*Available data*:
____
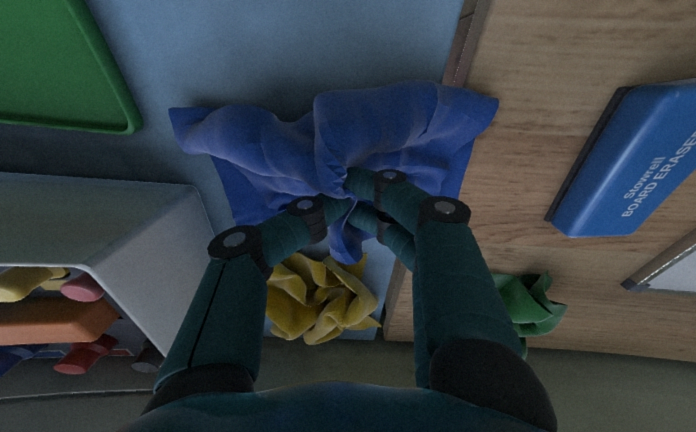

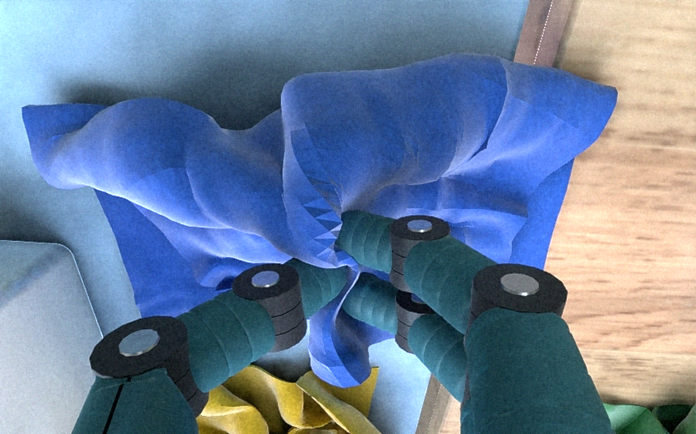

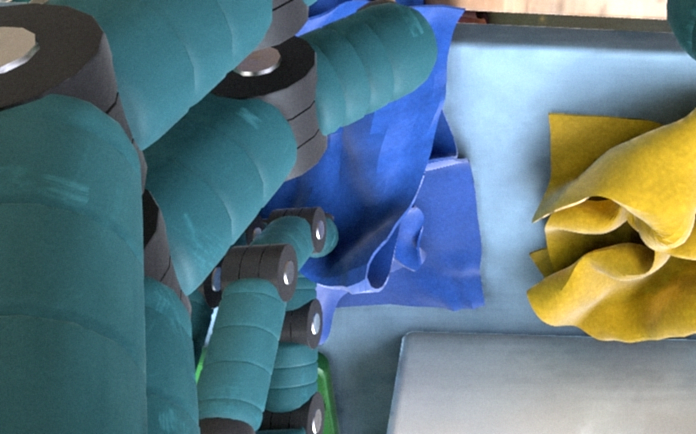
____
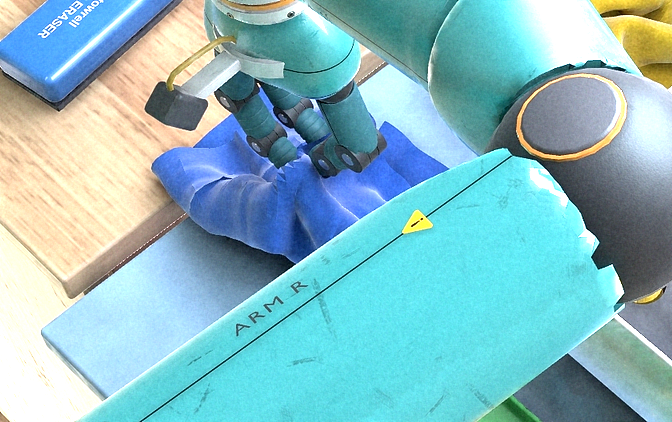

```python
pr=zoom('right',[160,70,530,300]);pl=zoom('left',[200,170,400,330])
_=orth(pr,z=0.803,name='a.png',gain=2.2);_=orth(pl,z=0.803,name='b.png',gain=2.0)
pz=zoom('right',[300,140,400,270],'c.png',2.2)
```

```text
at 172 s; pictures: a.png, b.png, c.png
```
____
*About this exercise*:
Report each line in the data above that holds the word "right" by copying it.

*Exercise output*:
pr=zoom('right',[160,70,530,300]);pl=zoom('left',[200,170,400,330])
pz=zoom('right',[300,140,400,270],'c.png',2.2)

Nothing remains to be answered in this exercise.